Pulling out a chair and waving his hand in welcome, Nigel Brown is the quintessential gentleman. Quietly gracious, his grey-blue eyes sparkle with humour, but from the moment he begins speaking, it’s clear this is a man who takes his mission—and his coffee—seriously.
“They have the best Americano in town,” he says of the very Italian Gio Bean Espresso on Water Street in Kelowna. A regular at the roast, Nigel begins many of his morning meetings here. On the agenda these days? The newly proven benefits of the old-fashioned sing-a-long.
Recently awarded the Queen Elizabeth II Diamond Jubilee Medal for his work with the Make-A-Wish Foundation in Vancouver, the determined do-gooder is putting his expertise into action as executive director of the Kelowna Silver Song Club (SSC).
“The research coming out of England is incredible,” Nigel explains, referring to Canterbury Christ Church University studies showing that seniors who sing together, heal together. Prone to ailing health, falls, depression and loneliness, older participants in community based music activities are thriving. They report more joy, less stress, an increased sense of belonging, not to mention better memory, fewer doctors’ visits, better motor skills, fewer medications, and an overall improvement in physical and mental health.
Such research led Nigel’s brother, Stuart, a high level opera singer, to initiate the Sing For Your Life Foundation in 2005, resulting in the establishment of some 60 Silver Song Clubs in the southeast of England.
Inspired by his brother’s success and excited about the benefits to participants, Nigel got to work. With support from the Central Okanagan Foundation, he launched a pilot project in West Kelowna in 2011, the first of its kind in Canada. Along with his partner in life and enterprise, communications consultant Jill Hilderman, the couple ran six monthly sessions, open to individuals 65 years and older.
Seniors sang, snacked and socialized, free of charge. “When the participants first arrived, their mood was a little low,” says Nigel. “As they sang, their mood greatly improved. They felt like better people.”
The project was so popular, the positive outcomes so convincing, the couple secured federal funding from the New Horizons Seniors’ Program, allowing for two more Okanagan-based clubs to warm up their voices.
“If we can ward off depression and dementia, we can change people’s life experience,” says Nigel.

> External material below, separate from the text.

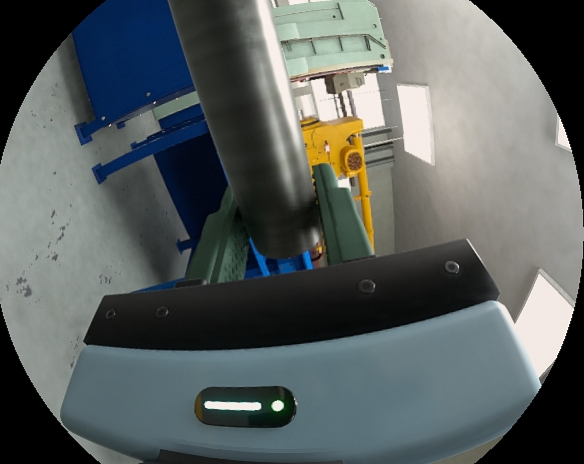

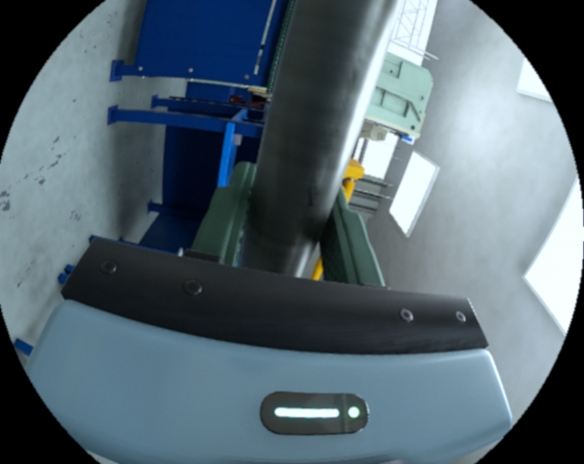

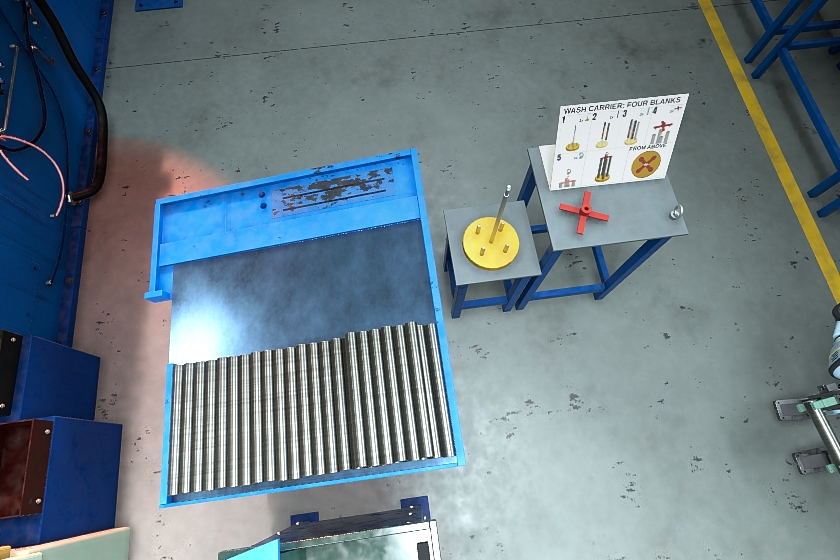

Further funding is his biggest obstacle. While trusts in England support Sing For Your Life, Nigel says it’s an uphill climb here in Canada. “The programming is only as effective as the number of times it’s used. We’d like to offer it weekly or even biweekly, but we don’t have the means right now.” He’s hopeful word will get out and a harmonizing of financial resources and eager participants will result. “We’re determined to do things in a credible way. We’re nonprofit but we’ve built a legitimate board of six members. Jill and I put in more time than we’d ever be paid for, but seeing those happy faces makes it all worthwhile.”
Highly organized, the SSC’s learning outcomes include evoking memories, stimulating fine and grand motor skills, encouraging interaction and shared performance, as well as offering free choice and multicultural material where appropriate. Singing has been shown to raise oxytocin (a feel good hormone), lower cortisol (a stress hormone) and increase melatonin and the infection fighting immunoglobulin A.
“The sessions are particularly helpful for those aging in place, sometimes on their own, sometimes with a caregiver. Those individuals tend to be lonely, not mixing with friends. By getting them out, getting them active, we’re improving their overall lifestyle. They’re laughing, chatting, telling stories,” says Nigel.
SSC sessions are guided by professional instructors and encouraged by volunteers ranging from youth to the Sweet Adelines. Nigel’s goal is to spread the song, eventually establishing SSCs in other cities across the country.
He may have some scales to climb but Nigel is no stranger to the challenge of raising his voice. “We had hurdles with Make-A-Wish. At first we thought we’d take the siblings of sick kids until a family with 11 kids showed up. We learned as we went.”
If he can get sick kids to Disneyland, surely Nigel can get seniors to sing—and rally supporters to listen.